HOMER Knowledge Base

Modeling a fuel cell hybrid system

Regarding the Hydrogen solution, the limitation of an annual consumption is not possible. The challenge lies in the right-sizing of the bottle capacity in order to do a trade-off of storage cost vs dispatch cost (vs electrolizer).

 

I am not sure I see the problem.  In a system that generates its own hydrogen by electrolysis, sizing the hydrogen tank is relatively complicated task since the optimal size depends on the pattern of production (via electrolysis) and the pattern of consumption (in the fuel cell).  In a system that relies on an external source of hydrogen, the sizing of the hydrogen tank becomes a relatively simple matter depending only on the rate of consumption.

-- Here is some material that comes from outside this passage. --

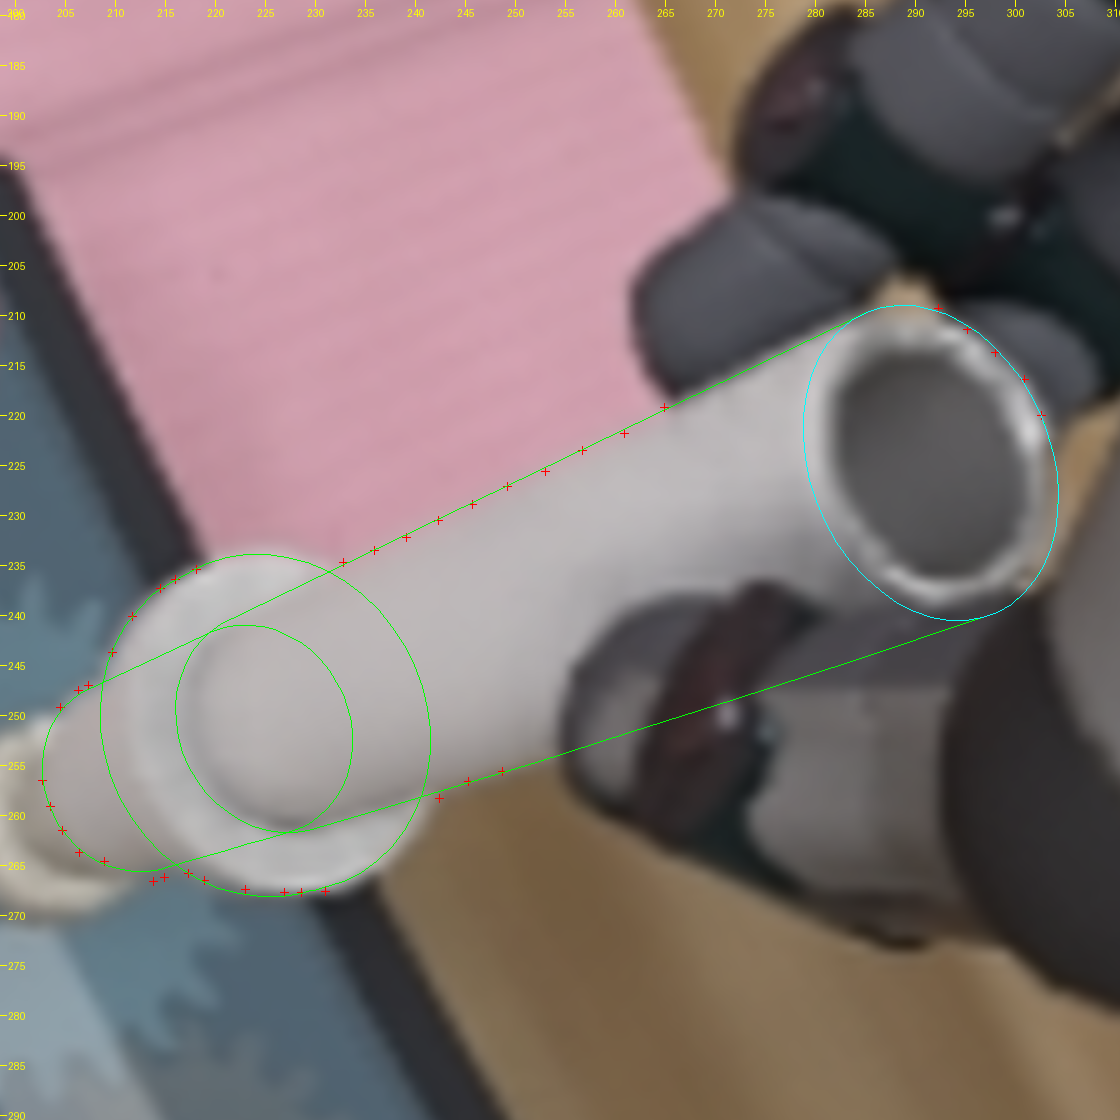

For example, if HOMER reports that the system requires 100 kg of hydrogen per year, then you know that you require 100 kg of storage capacity if you plan to replenish it once per year, or 25 kg of capacity if you plan to replenish it quarterly, and so on.  Seasonal patterns add some complexity, but not much; HOMER's graph of fuel cell output per month would indicate the relative consumption in each month.

The foregoing assumes that the price of the hydrogen in $/kg does not depend on the size of the purchased hydrogen tanks.  If it did, then you might want to do a linked sensitivity analysis on the annual hydrogen fuel consumption limit and the hydrogen fuel cost.  (The Help system contains an explanation of linked sensitivity analyses.)  Then you would look at the sensitivity results to find the sensitivity case that leads to the lowest life cycle cost.